Really? With $1.3 trillion in mortgages and households owing more than at any point in history, with the IMF and the World Bank, all major ratings agencies and virtually every major economist – even the prime minister- warning about piggy borrowing habits, how can this be?

The think tankers make this argument: assets (mostly real estate) have risen 31% in the last five years, while debt (mostly mortgages) has increased “by just” 21%. So, whazza problem? Besides, the Fraser Institute says compared to other countries, like Norway, Switzerland and South Korea (seriously, I’m not making this up) our debt-to-income ratio don’t look so bad. (But compared to the country most like us, the US, it blows.)

Conclusion: “Canada doesn’t have that problem. Our banks have tighter lending standards and Canadians are clearly managing their debt levels responsibly with no evident strain to their incomes or balance sheets.”

Well, remember those people sitting in lawnchairs yesterday outside a sales centre in a GTA suburban field waiting to spend $2 million on a monster particle board house that increased in price $150,000 overnight? Those are the faces of debt. It is the intersection of greed and stupid. This is what risk is made of.

As Capital Economics points out, the think tankers took only mortgage interest into consideration (not debt repayment) when doing their report. They didn’t acknowledge the potential of a real estate correction, as is now gripping Alberta. And they reinforced the delusional belief interest rates can never rise.

The scariest part of this is believing that houses are more valuable because they cost more.
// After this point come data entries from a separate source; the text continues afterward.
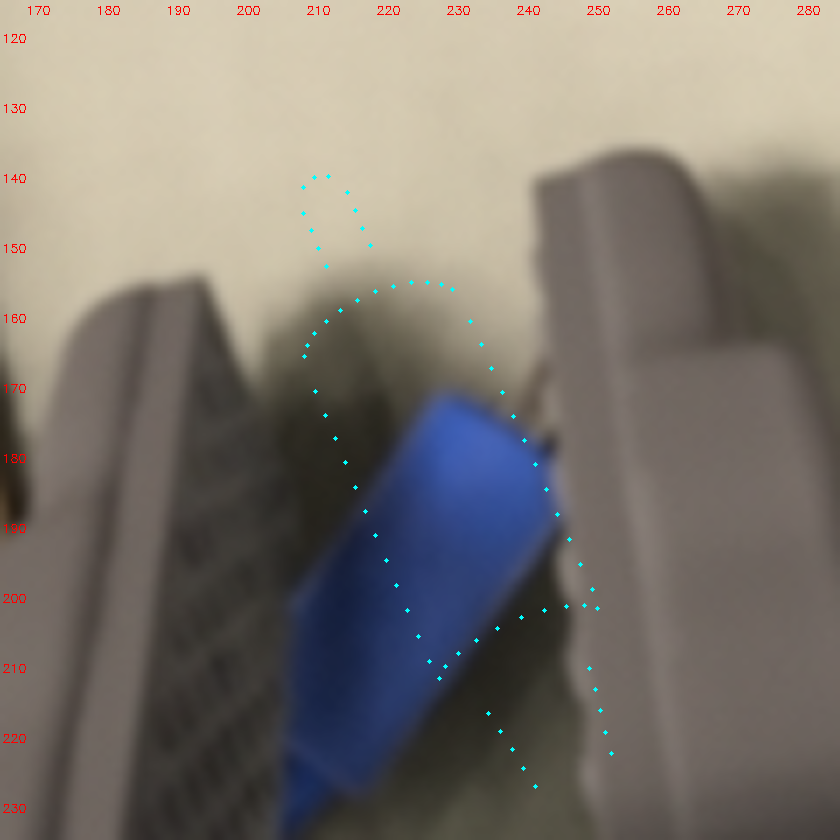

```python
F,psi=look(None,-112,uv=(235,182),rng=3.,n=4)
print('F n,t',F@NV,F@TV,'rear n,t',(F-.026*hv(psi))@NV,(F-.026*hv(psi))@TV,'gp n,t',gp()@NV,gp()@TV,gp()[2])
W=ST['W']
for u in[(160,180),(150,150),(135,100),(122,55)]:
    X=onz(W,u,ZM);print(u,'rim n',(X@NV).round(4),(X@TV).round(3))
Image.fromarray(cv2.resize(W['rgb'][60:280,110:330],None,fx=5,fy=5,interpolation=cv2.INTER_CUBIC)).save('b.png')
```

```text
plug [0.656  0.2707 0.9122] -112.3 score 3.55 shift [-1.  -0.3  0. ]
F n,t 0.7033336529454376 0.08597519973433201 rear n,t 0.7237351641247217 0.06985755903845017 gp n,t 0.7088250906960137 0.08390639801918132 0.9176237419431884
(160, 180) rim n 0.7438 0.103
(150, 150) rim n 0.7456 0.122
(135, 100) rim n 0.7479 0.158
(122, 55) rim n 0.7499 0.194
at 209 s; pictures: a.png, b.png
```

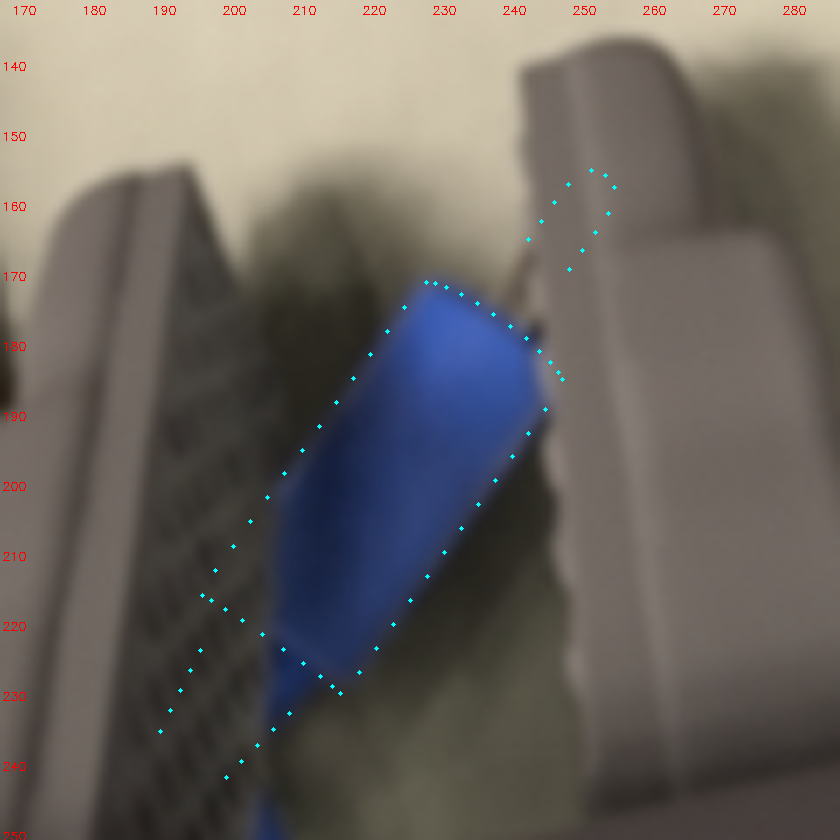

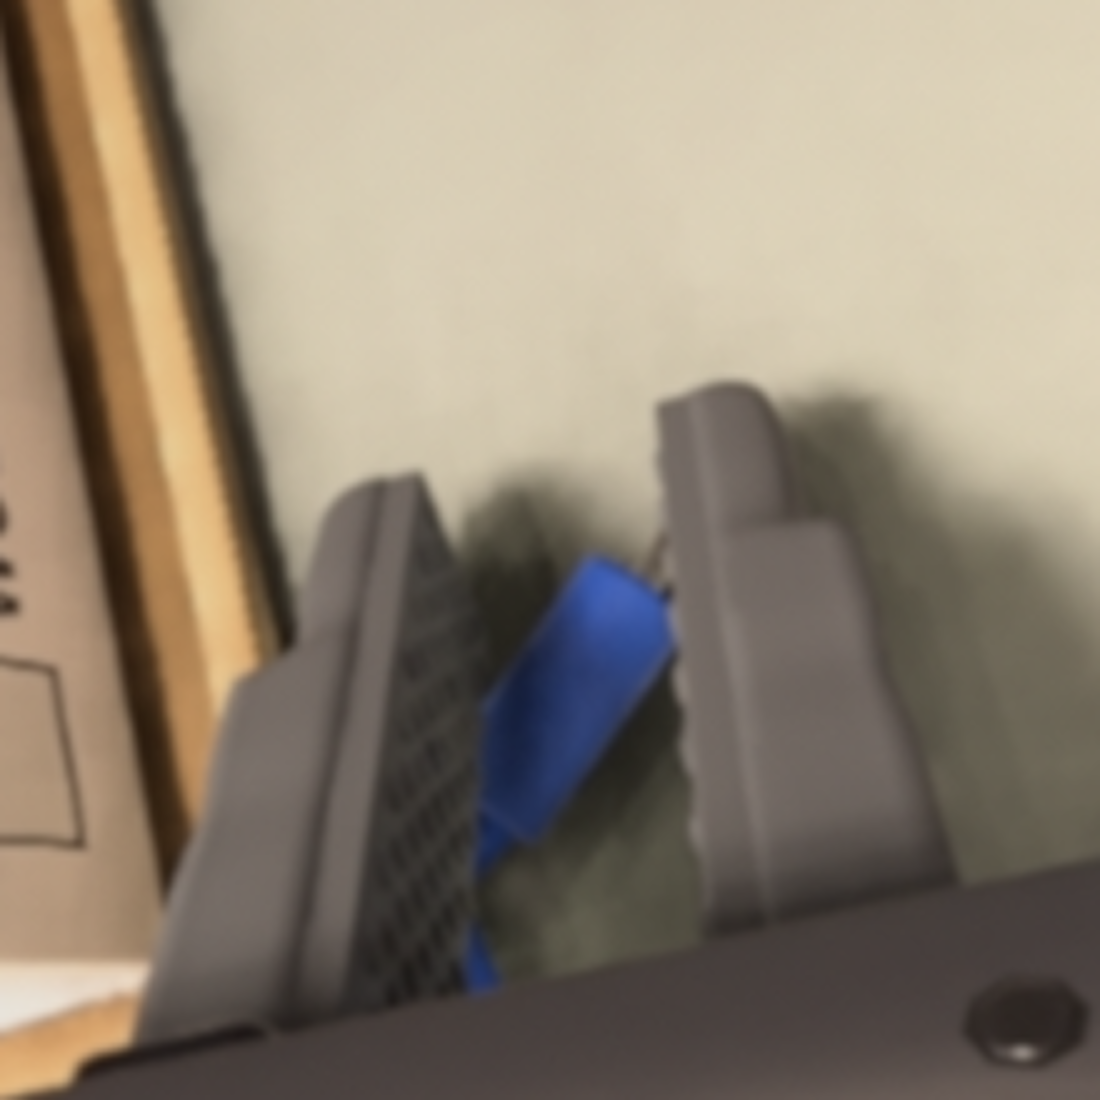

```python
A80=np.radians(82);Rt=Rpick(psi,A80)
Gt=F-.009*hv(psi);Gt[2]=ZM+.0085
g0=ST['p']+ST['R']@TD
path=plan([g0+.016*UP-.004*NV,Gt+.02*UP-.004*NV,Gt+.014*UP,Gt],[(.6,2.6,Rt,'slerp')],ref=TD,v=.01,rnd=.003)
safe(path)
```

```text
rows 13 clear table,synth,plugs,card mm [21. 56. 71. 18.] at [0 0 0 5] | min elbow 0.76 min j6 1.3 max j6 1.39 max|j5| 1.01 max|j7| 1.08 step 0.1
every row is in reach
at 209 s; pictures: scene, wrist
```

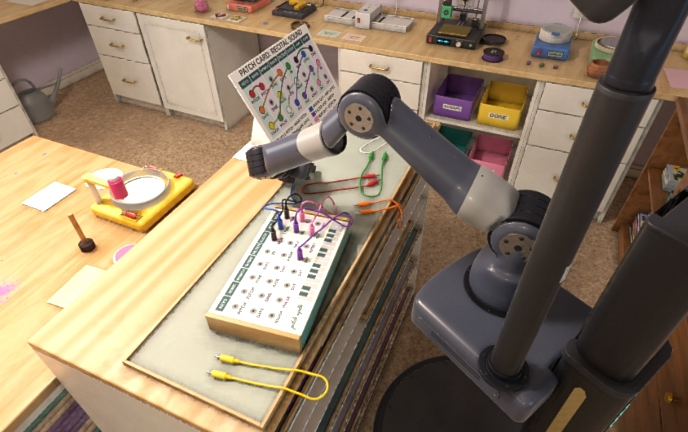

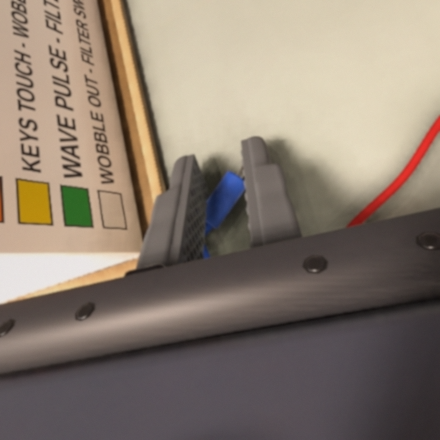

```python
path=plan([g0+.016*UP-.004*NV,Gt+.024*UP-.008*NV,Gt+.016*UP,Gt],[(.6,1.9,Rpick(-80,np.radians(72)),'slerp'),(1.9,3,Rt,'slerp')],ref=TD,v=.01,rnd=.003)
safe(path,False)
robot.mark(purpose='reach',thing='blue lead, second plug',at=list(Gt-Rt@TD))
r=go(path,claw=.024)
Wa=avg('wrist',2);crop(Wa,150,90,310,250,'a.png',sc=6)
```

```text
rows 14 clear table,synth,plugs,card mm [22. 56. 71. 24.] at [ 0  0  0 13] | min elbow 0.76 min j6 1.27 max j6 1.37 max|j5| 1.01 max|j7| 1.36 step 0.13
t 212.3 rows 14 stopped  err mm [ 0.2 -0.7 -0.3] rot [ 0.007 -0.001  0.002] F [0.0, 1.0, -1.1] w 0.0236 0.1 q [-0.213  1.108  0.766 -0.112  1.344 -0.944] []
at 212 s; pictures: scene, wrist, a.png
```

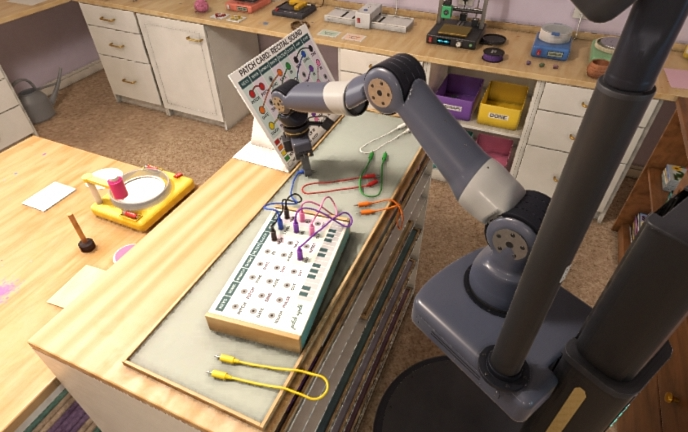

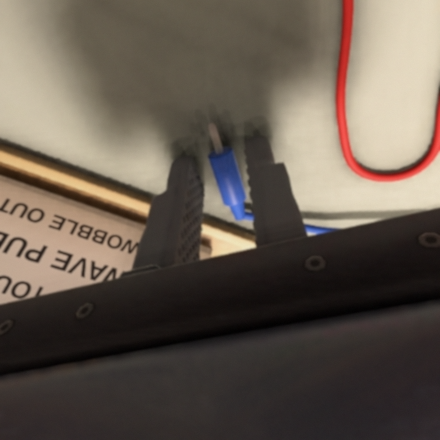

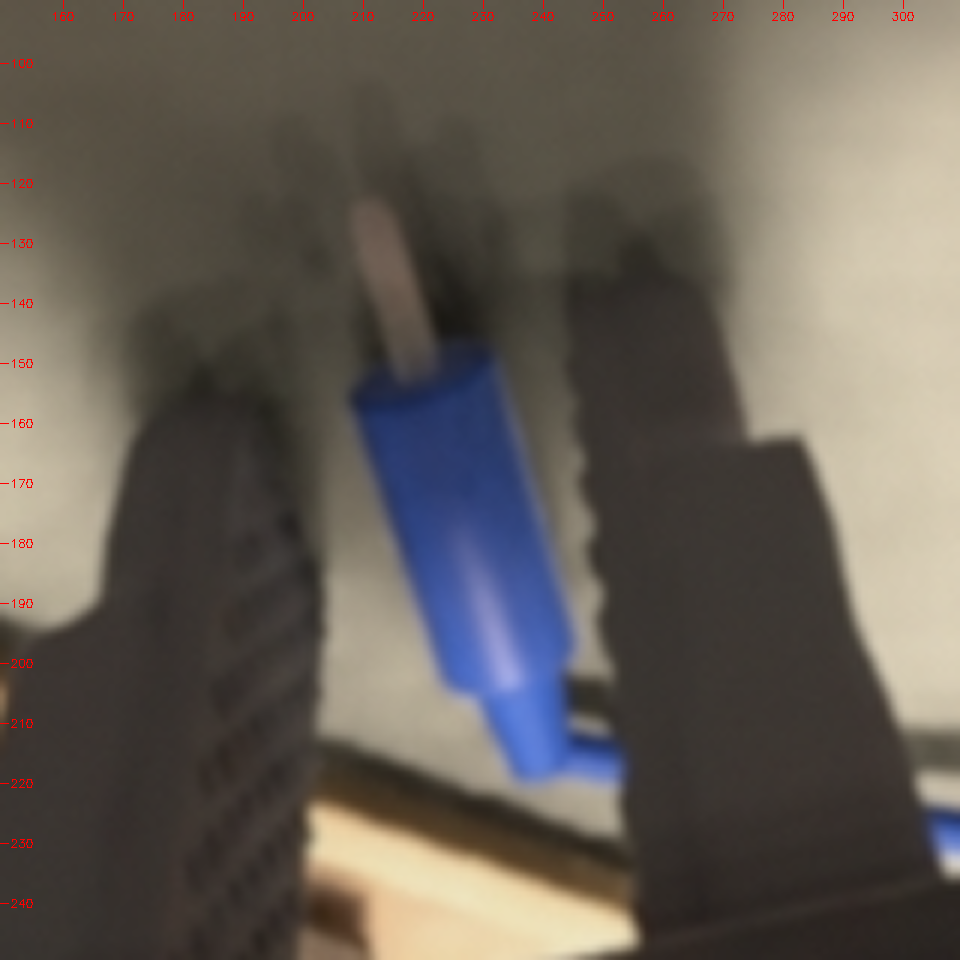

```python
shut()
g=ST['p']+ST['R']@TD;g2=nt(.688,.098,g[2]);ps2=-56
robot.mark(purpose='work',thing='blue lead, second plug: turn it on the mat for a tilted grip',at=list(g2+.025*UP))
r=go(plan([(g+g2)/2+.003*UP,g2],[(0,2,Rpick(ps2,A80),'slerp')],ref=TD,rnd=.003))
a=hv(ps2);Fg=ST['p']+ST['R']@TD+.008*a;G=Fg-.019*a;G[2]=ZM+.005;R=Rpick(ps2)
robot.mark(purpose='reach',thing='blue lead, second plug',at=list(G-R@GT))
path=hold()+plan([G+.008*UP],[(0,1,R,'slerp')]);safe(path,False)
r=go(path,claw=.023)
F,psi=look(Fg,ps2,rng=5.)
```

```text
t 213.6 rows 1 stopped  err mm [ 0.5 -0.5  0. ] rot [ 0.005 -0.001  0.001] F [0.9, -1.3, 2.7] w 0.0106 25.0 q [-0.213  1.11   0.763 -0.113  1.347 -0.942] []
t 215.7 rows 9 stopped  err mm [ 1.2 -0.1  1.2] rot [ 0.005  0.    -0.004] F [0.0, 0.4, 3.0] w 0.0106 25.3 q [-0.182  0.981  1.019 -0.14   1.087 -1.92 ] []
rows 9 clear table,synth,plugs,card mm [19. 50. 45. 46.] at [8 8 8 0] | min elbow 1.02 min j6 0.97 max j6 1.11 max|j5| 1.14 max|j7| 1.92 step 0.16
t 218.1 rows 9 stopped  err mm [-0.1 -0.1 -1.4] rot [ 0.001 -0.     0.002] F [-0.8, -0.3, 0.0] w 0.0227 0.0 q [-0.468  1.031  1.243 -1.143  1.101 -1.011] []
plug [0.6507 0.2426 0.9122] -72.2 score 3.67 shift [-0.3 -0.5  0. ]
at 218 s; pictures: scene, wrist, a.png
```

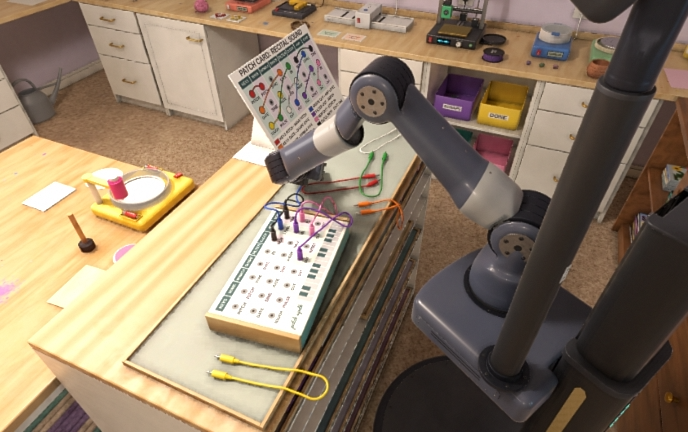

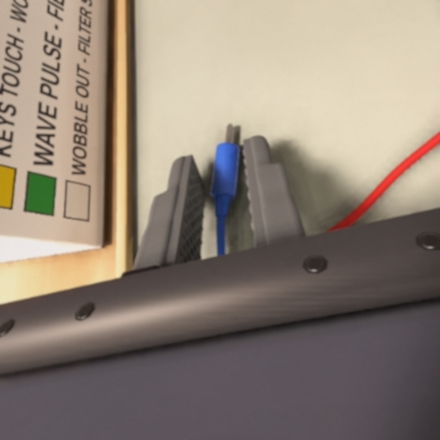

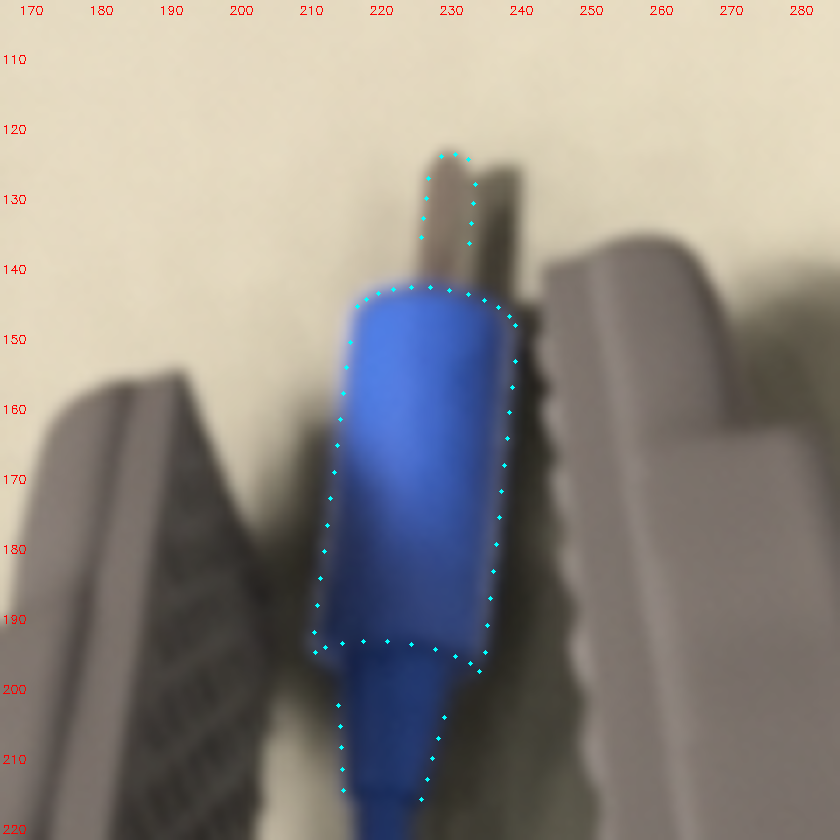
In fact, real estate costs more because money costs less.

There is no intrinsic increase in shelter itself, just that cheap rates have allowed people to pile on epic debt and carry it for the same monthly fee. Say the economists: “While total net worth has risen by 141%, real estate has grown by 211%, contributing 55% to the overall gain in net worth. But with house prices now at record high levels relative to incomes, there’s obviously a greater than normal risk of a correction which, in turn, would hit net worth hard and, indirectly, negatively impact household spending. Since household spending represents more than half of the entire economy, these household balance sheet risks should be taken seriously.”

Jon should rent. His mom, too. Let the greater fools borrow. Just watch.